Integer Holdings (ITGR): A Hidden Gem or Just Another Stone? A Comprehensive Valuation Analysis

Unveiling the intrinsic value of Integer Holdings Corp (ITGR) based on GuruFocus's proprietary GF Value

Article's Main Image

Integer Holdings Corp (ITGR, Financial), a renowned manufacturer of medical device components, has recently seen a daily gain of 15.59%, despite a 3-month loss of -7.92%. With an Earnings Per Share (EPS) (EPS) of 2.12, the stock's valuation is a subject of interest. Is the stock modestly undervalued or is this just market noise? This article aims to answer this question by providing an in-depth valuation analysis.

A Snapshot of Integer Holdings Corp (ITGR, Financial)

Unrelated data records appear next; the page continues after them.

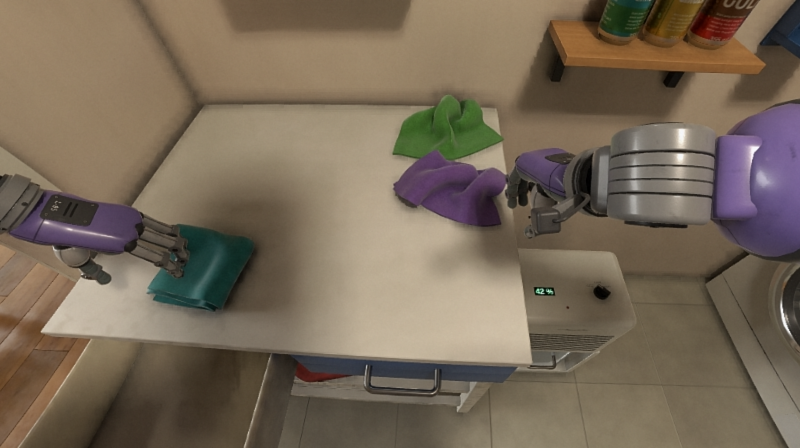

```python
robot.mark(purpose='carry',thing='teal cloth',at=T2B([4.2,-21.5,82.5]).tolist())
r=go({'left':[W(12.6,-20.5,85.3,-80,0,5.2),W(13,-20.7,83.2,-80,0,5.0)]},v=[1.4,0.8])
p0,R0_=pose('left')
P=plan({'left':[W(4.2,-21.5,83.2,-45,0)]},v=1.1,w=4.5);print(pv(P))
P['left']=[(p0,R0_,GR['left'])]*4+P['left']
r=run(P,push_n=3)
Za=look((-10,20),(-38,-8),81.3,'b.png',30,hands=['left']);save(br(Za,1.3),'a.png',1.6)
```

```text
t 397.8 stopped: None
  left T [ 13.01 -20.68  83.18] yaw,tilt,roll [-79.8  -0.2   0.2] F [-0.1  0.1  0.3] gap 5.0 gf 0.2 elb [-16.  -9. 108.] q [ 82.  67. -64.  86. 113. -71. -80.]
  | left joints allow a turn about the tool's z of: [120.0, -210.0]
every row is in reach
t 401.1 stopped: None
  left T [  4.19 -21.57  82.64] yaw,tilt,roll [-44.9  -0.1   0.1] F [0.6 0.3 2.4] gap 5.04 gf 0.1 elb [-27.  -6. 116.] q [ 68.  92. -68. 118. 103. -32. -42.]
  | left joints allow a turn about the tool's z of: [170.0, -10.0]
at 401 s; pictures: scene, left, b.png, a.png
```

Integer Holdings Corp, with a market cap of $2.70 billion, is a key player in the medical device industry. It specializes in manufacturing medical device components for original equipment manufacturers in the medical industry. Additionally, Integer Holdings develops batteries for non-medical applications in the energy, military, and environmental markets. With a stock price of $80.24 and a GF Value of $93.61, Integer Holdings (ITGR) appears to be modestly undervalued.

1717671931798417408.png

The GuruFocus Value (GF Value) Explained

The GF Value is a proprietary measure that estimates a stock's intrinsic value. It's calculated based on historical trading multiples, a GuruFocus adjustment factor, and future business performance estimates. The GF Value Line represents the fair value at which the stock should ideally trade. If the stock price is significantly above the GF Value Line, it is overvalued and its future return is likely to be poor. Conversely, if it is significantly below the GF Value Line, its future return will likely be higher.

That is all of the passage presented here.